Australian GP Group Recommends “Incremental Physical Activity” for “CFS/ME” Patients

By David Tuller, DrPH

What’s going on with Aussie members of the graded exercise therapy cult? (Oops!—I meant the Royal Australian College of General Practitioners, a trade and professional organization. Sorry!) In 2019, I wrote about the organization’s guidance for “CFS/ME.” This guidance, published in 2015, was part of the group’s Handbook of Non-Drug Interventions (HANDI).

This month, HANDI issued a revised version that closely parallels the previous iteration–and let’s note that continuing to use the name CFS/ME rather than the more widely accepted ME/CFS is really giving the finger to the patient community. The main difference between the two versions? The term GET, which denotes incremental increases in physical activity, has been rechristened as “incremental physical activity.” I guess they thought retiring the term GET, which is toxic among patients, might make the guidance more palatable.

No worries for GET fanatics, however! Despite the name-switching, the guidance still cites the fraudulent PACE trial favorably and actually recommend the study’s GET manual for therapists and its counterpart for patients for more information about the intervention. The X account @ElizaCharley has provided an enlightening thread about the multiple issues with the new document.

This is the key message from the guidance:

“Incremental physical activity for CFS/ME includes the establishment of a patient-specific baseline of achievable and sustainable exercise or physical activity, followed by slow increments in the duration of physical activity.

“Incremental physical activity aims to gradually increase the patient’s ability to undertake physical activity and reduce their feeling of fatigue. How it works is not understood but it may prevent/ reverse the secondary physical deconditioning and exercise intolerance related to prolonged (relative) inactivity…A shared element in randomised clinical trials (RCTs) showing benefit is that the activity or exercise is slowly increased over time.”

Of course, the randomized clinical trials “showing benefit”—with PACE as the standard-bearer—are all unblinded studies relying for their claims of success on self-reported outcomes. The issue is not with the fact that the trials are unblinded; it can of course be impossible to blind interventions like GET—uh, incremental physical activity. But combining that with subjective measures is a recipe for generating an unknown amount of bias. Given that the positive findings in these studies are all extremely modest, it is likely that they are largely an artefact of the flawed study design.

No approved biomarkers exist for the illness in question. But plenty of standard objective measures of function are available—six-minute walking test, a step-test for fitness, and attendance at work or school, among others. Such measures have performed very poorly in studies of GET and CBT for “CFS/ME.”  As a result, leading investigators in this field–like the PACE authors–have flatly rejected their own objective measures as irrelevant and not objective after all.

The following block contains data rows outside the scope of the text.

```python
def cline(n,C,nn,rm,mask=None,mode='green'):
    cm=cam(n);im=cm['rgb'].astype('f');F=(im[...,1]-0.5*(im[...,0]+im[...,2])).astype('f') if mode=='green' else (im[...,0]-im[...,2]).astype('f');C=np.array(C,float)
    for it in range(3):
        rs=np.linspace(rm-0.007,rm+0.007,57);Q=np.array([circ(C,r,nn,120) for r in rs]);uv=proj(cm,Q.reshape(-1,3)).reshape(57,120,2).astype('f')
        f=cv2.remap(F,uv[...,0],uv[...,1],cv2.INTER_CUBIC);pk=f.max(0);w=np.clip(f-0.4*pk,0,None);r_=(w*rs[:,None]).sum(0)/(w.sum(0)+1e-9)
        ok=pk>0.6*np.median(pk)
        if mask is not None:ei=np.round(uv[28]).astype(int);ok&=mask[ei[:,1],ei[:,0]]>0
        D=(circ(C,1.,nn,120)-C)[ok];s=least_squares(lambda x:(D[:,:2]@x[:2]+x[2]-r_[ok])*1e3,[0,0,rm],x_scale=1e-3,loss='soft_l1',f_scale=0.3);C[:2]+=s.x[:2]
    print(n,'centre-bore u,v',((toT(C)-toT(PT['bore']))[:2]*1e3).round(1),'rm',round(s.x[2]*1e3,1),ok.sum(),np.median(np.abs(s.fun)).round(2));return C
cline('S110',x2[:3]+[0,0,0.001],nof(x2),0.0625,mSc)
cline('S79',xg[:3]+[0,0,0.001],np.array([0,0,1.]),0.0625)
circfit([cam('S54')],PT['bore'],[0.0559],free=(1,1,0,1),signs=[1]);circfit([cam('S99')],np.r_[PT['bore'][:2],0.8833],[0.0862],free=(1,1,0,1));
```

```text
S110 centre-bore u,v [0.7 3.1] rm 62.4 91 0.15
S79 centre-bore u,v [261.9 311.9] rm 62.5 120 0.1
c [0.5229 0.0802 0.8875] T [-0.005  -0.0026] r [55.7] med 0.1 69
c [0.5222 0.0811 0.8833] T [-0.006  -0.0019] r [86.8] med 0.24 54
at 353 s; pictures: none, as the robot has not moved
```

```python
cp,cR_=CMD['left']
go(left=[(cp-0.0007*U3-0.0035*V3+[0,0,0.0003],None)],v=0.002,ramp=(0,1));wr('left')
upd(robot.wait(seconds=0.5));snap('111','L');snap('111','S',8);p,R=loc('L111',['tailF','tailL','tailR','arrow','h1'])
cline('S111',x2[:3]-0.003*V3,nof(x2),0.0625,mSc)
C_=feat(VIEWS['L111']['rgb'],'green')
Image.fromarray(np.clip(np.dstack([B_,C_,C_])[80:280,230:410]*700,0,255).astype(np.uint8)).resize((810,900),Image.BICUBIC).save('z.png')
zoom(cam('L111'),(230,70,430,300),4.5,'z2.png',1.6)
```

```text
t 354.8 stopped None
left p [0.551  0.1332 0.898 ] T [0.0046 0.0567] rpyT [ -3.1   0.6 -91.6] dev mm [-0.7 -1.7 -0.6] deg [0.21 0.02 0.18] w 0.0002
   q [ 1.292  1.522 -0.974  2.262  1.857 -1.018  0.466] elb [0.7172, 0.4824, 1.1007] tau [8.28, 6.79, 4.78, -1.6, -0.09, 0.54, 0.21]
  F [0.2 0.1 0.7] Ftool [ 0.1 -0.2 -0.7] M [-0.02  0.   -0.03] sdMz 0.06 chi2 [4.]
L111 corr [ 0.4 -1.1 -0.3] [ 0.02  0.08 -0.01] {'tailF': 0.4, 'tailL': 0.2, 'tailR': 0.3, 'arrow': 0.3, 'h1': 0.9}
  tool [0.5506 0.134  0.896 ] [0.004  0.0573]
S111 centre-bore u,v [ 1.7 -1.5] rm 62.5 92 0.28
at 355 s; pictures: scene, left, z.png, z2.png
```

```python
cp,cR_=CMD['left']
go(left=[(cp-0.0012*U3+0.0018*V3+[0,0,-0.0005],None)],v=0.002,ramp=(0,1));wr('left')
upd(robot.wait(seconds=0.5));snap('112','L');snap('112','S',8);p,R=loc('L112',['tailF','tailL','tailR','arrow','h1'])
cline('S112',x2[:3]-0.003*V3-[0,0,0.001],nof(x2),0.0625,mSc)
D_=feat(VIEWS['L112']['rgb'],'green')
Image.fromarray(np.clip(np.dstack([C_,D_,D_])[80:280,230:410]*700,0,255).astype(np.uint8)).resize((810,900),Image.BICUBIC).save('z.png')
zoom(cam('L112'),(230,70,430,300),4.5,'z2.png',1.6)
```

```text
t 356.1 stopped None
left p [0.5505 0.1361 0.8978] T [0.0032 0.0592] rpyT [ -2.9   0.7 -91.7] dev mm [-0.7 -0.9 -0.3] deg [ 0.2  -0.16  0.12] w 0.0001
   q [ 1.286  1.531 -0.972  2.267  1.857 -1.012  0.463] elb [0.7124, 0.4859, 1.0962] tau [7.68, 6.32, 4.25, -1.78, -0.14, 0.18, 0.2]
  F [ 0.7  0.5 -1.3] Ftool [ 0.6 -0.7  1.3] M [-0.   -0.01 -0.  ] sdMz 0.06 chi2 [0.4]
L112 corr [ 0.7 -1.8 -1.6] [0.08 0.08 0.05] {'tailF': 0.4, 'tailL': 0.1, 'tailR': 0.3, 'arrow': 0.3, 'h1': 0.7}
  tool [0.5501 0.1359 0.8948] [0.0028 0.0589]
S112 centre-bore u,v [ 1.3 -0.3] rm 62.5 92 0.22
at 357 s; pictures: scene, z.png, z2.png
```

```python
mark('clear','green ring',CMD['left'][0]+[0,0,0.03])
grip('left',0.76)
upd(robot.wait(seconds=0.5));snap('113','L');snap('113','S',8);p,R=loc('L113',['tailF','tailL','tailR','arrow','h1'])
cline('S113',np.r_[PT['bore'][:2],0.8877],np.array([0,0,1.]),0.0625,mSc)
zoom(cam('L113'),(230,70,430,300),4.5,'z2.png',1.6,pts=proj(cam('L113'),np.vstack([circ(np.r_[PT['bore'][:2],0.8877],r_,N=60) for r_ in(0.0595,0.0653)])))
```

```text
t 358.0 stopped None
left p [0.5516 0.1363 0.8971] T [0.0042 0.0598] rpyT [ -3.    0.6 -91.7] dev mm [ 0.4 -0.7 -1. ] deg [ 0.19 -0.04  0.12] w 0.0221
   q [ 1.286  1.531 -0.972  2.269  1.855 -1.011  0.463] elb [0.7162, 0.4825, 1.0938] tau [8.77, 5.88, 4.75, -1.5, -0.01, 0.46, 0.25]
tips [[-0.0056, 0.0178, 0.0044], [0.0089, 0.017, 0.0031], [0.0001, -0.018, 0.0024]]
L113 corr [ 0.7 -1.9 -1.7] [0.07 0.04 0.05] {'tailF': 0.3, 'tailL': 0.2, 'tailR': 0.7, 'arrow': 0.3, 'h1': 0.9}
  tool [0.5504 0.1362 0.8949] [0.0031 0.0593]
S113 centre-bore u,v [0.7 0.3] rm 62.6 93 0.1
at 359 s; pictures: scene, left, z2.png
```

The guidance suggests that “a mild and transient increase in symptoms is explained as a normal response to an increase in physical activity.” Beyond that, it mentions post-exertional malaise by trying to explain it away. To wit:

“Surveys by patient groups of their members have suggested that incremental physical activity may be harmful to some people with CFS/ME and advocate against such programs. This is a valid concern, but may be due to inappropriately planned or progressed exercise programs, possibly undertaken independently or under supervision from a person without appropriate experience, or subgroups within the spectrum of CFS/ME who are more vulnerable to more severe PEM.”

News flash: There is no evidence—at least none that I’m aware of–that the PEM reported after GET is due to poor implementation. This argument appears to have arisen solely as the response from the PACE team and its supporters to the reported harms from patient surveys. The idea that the GET yahoos–who have bamboozled ME/CFS patients for years with their fraudulent research and bogus arguments–are somehow engaging in cautious and responsible promotion of their beloved intervention is impossible to take seriously.

The RACGP also makes a distinction between patients diagnosed with looser criteria– like the 1994 Fukuda case definition, in which PEM is optional—and more recent definitions that require it. The guidance seems to suggest that it is only those pesky patients who qualify for the more stringent definitions that might have issues with GET. They’re the ones, I guess, said to be  “more vulnerable to more severe PEM.”

But here’s the thing: PEM is the defining characteristic of ME/CFS, whether mild, moderate or severe. Those without PEM are likely to be experiencing “chronic fatigue,” which can be a symptom of anything, including depression and anxiety disorders. That is very different from the distinct clinical entity, or collection of related clinical entities, now referred to as ME/CFS. Since its 2015 guidance, RACGP has obviously learned nothing about this illness—or, more accurately, has chosen to learn nothing, The organization’s willful stupidity and ignorance is pathetic, embarrassing, and harmful to the interests of patients.